Shares of Peloton, the fitness equipment company, fell 11.3% Thursday — tumbling to a 19-month low — after a key character in HBO Max’s “Sex and the City” revival, “And Just Like That,” was shown dying of a heart attack after a 45-minute workout on one of the company’s exercise bikes.
The stock continued its slide Friday, down more than 5% in midmorning trading.
According to Peloton, the company had approved the show’s use of the bike as well as the appearance of “Allegra,” a fictional instructor played by real-life Peloton cycling instructor Jess King. However, Peloton did not know that “And Just Like That,” which premiered Dec. 9, would show [SPOILER ALERT] Mr. Big, played by Chris Noth, collapsing and then dying after a Peloton workout. Mr. Big was the on-again-off-again love interest of protagonist Carrie Bradshaw (Sarah Jessica Parker). “And just like that — Big died,” Carrie says in the scene.

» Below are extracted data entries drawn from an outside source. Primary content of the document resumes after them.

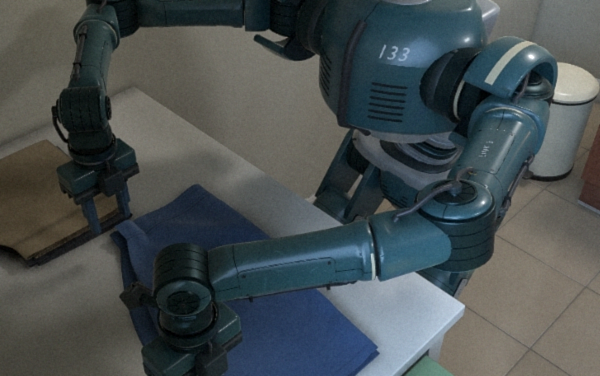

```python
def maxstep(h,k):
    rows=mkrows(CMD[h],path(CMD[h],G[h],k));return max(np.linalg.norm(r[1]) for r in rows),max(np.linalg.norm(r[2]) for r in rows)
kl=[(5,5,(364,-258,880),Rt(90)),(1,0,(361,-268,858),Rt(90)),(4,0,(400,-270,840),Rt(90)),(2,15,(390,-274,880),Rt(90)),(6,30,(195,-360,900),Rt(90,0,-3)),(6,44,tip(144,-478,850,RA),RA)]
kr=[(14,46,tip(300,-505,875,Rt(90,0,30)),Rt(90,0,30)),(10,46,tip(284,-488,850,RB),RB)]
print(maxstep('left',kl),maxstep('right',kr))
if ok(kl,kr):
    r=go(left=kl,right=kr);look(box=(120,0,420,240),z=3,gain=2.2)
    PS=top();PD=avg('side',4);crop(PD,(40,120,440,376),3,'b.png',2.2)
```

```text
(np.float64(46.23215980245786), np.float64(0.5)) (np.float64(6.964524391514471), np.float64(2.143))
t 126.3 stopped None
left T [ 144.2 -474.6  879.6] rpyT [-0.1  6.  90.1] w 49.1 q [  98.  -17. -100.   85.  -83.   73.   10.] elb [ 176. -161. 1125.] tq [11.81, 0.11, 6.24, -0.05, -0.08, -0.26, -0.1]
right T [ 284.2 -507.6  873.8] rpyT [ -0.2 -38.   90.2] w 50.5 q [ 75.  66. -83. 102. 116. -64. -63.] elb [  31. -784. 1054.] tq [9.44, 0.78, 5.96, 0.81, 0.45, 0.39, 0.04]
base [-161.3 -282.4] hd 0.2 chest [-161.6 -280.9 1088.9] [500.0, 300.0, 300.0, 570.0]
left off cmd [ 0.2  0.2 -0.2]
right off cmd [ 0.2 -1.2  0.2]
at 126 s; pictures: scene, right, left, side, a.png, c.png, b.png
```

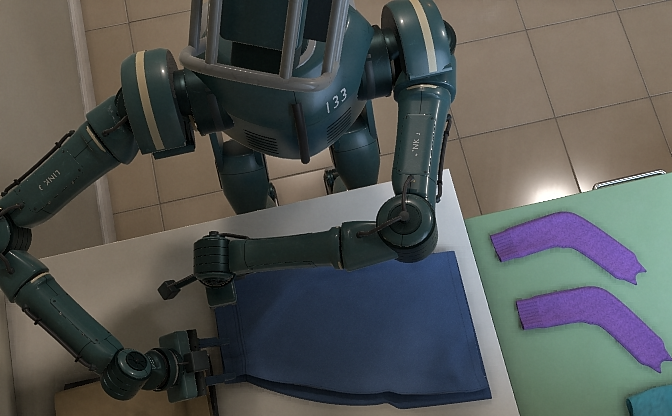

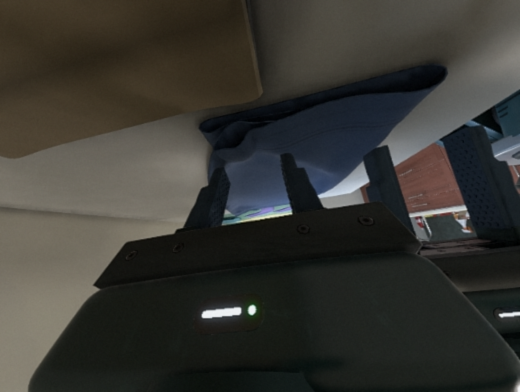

In response, Peloton pointed to Mr. Big’s unhealthy lifestyle choices as the likely cause of his demise — rather than the fact that his death was precipitated by his use of the company’s exercise bike. Prior to hopping on the Peloton bike, Big is seen puffing on a cigar.
“I’m sure ‘SATC’ fans, like me, are saddened by the news that Mr. Big dies of a heart attack,” cardiologist Dr. Suzanne Steinbaum, a member of Peloton’s health and wellness advisory group, said in a statement released by the company. “Mr. Big lived what many would call an extravagant lifestyle — including cocktails, cigars, and big steaks — and was at serious risk as he had a previous cardiac event in season 6. These lifestyle choices and perhaps even his family history, which often is a significant factor, were the likely cause of his death. Riding his Peloton Bike may have even helped delay his cardiac event.”
In a research note to clients, BMO Capital Markets analysts called out the “And Just Like That” scene, writing, “Although unlikely to impact sales, it does question whether [Peloton] is losing degrees of control over its storytelling, perhaps its greatest achievement to date.”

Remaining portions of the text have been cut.